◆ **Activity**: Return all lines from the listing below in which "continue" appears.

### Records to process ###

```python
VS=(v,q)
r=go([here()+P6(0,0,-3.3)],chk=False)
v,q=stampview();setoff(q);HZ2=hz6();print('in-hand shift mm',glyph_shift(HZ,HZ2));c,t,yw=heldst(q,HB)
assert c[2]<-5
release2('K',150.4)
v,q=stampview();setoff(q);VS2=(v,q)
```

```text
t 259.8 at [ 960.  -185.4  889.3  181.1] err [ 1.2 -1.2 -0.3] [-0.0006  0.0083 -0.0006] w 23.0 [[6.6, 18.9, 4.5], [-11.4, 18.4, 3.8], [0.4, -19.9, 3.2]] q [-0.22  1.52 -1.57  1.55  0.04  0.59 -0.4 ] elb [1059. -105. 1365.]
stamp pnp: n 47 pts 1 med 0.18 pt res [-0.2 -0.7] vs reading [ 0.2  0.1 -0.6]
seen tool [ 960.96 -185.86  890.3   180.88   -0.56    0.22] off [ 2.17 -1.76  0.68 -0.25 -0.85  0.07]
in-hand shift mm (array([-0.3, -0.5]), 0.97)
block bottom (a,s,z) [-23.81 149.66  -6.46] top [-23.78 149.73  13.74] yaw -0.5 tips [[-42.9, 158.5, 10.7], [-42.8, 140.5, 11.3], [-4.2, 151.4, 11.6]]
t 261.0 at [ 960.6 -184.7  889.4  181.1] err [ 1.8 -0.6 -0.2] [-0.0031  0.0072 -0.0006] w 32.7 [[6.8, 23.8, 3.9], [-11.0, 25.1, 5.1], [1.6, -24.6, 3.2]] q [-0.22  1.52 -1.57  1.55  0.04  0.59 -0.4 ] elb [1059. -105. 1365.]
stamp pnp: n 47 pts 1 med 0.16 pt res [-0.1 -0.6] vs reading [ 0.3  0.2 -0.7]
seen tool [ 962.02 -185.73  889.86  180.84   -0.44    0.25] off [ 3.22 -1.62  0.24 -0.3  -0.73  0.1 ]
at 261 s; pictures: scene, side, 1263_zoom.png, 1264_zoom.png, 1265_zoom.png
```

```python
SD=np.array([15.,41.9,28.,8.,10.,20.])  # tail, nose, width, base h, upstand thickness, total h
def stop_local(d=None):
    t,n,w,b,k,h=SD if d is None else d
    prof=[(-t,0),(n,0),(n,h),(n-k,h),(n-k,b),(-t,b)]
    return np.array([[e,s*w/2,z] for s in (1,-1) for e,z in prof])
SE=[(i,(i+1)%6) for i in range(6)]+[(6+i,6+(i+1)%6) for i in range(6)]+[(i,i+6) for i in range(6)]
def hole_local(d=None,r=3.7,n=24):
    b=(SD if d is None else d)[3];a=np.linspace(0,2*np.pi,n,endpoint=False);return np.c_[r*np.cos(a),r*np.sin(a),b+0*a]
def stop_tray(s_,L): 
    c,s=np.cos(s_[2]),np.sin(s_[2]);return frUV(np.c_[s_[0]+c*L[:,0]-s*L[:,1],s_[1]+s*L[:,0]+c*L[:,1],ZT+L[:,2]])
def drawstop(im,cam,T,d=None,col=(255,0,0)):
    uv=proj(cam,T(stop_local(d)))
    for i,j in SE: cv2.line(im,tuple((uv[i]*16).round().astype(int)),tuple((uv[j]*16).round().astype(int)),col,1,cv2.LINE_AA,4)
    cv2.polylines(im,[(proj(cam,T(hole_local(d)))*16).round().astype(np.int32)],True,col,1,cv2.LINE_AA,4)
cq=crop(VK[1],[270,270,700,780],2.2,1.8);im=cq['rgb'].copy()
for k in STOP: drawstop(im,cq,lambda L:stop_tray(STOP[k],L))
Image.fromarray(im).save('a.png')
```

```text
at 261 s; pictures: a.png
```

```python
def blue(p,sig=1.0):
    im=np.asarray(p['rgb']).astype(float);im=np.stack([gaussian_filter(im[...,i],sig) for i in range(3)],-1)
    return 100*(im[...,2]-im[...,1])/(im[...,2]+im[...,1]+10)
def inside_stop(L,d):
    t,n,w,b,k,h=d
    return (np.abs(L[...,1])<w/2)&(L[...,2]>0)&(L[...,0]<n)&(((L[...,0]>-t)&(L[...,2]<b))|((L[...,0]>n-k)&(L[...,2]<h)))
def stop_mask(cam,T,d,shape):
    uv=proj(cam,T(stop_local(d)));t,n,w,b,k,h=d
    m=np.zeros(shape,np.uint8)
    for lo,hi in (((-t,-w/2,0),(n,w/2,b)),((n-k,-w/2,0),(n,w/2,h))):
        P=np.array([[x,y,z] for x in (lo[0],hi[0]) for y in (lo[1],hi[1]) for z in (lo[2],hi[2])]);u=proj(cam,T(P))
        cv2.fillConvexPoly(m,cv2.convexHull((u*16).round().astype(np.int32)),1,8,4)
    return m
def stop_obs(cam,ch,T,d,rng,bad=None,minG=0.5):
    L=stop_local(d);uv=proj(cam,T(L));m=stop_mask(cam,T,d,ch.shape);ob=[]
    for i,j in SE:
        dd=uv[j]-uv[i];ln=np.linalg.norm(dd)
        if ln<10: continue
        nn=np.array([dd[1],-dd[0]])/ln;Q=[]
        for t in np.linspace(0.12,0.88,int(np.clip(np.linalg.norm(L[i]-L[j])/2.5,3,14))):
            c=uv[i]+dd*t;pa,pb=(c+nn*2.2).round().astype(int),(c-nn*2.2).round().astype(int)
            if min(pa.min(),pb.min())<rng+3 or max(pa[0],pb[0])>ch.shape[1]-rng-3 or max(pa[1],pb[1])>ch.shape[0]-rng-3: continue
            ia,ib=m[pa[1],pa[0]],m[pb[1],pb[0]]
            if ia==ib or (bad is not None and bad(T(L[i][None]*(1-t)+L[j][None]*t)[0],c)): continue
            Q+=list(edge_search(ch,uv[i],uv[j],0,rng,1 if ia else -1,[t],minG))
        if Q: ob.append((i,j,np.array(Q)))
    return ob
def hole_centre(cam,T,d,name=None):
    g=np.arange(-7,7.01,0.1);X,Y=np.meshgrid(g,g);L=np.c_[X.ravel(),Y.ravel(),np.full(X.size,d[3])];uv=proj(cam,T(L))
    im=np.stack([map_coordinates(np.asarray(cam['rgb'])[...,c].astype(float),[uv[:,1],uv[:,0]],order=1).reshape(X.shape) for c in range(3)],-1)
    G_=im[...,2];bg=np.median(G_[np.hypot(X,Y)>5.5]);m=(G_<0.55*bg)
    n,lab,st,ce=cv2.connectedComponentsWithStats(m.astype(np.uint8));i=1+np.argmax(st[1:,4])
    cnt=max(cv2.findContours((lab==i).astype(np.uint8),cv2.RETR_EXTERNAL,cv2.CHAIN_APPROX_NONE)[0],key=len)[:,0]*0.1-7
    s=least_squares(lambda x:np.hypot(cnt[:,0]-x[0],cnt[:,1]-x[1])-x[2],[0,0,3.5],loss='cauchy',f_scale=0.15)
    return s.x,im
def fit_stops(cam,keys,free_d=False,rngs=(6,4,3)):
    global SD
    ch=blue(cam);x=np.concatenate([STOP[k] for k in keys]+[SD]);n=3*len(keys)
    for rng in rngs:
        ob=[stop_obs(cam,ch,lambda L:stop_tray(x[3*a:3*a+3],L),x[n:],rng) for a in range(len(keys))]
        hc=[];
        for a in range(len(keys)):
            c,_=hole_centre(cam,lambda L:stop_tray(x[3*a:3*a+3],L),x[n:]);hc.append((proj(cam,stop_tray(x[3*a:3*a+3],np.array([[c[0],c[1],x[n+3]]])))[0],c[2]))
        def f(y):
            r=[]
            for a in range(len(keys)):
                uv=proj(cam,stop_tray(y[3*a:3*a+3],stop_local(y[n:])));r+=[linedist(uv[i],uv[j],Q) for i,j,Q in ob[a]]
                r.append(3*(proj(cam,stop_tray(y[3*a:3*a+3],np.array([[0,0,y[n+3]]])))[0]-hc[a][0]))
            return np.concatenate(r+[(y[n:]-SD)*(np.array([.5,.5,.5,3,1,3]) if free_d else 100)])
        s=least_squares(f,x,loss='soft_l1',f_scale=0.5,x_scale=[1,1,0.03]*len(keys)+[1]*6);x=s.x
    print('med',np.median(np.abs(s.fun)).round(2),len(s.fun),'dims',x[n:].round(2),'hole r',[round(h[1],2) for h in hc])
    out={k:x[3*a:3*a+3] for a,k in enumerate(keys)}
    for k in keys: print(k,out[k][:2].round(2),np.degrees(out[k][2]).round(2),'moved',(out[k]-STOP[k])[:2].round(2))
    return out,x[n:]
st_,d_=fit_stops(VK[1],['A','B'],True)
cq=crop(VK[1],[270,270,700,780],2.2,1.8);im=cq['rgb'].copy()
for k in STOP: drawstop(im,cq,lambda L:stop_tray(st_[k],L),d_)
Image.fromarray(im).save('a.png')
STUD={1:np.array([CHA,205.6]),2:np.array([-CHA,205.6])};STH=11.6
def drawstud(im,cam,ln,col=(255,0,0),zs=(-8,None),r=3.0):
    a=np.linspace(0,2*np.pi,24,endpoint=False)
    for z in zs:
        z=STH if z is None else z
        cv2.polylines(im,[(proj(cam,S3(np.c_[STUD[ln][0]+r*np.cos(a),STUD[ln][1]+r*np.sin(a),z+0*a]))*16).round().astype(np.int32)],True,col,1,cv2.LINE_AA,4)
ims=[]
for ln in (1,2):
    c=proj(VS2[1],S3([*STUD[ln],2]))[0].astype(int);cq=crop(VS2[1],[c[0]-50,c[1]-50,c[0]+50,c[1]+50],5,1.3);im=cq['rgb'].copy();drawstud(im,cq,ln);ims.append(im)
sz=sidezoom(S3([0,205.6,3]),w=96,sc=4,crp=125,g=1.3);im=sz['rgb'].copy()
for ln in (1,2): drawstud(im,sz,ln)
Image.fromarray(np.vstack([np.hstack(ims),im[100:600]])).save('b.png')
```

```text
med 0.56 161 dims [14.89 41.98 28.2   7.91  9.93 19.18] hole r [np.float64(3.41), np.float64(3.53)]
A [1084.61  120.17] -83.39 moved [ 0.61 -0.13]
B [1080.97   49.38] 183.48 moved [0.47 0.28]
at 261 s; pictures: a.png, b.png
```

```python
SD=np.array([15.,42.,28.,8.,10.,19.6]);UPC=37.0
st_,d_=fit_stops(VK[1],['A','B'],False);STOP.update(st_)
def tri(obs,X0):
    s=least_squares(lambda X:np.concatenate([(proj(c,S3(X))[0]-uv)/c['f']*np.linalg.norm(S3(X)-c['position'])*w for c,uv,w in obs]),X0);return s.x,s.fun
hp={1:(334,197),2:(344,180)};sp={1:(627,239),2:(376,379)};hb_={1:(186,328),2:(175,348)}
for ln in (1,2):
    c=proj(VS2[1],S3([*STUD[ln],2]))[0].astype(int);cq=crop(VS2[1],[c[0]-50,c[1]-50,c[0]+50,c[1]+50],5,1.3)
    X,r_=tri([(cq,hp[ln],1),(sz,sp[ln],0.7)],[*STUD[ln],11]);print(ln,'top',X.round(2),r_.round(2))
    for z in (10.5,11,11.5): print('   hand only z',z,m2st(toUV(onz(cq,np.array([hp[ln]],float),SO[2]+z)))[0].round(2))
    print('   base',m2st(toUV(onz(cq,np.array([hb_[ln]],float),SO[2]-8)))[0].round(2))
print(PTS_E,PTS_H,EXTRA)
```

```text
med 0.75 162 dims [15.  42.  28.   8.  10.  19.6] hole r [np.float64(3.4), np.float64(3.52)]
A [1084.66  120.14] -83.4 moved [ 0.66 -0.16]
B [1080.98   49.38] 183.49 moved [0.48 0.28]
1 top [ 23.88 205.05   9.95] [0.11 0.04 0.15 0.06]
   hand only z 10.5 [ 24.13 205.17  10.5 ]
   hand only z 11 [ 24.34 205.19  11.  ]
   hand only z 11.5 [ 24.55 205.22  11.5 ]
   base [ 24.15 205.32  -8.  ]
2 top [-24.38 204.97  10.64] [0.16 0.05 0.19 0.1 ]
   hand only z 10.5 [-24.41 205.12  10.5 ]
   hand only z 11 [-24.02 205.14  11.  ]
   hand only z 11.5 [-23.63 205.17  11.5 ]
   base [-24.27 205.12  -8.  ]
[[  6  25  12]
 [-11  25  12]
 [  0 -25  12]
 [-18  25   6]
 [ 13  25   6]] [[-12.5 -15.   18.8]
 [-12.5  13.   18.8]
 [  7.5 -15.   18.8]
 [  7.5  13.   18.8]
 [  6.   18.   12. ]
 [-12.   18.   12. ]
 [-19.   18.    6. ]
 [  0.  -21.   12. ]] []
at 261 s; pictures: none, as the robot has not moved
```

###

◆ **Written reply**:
        if ln<10: continue
            if min(pa.min(),pb.min())<rng+3 or max(pa[0],pb[0])>ch.shape[1]-rng-3 or max(pa[1],pb[1])>ch.shape[0]-rng-3: continue
            if ia==ib or (bad is not None and bad(T(L[i][None]*(1-t)+L[j][None]*t)[0],c)): continue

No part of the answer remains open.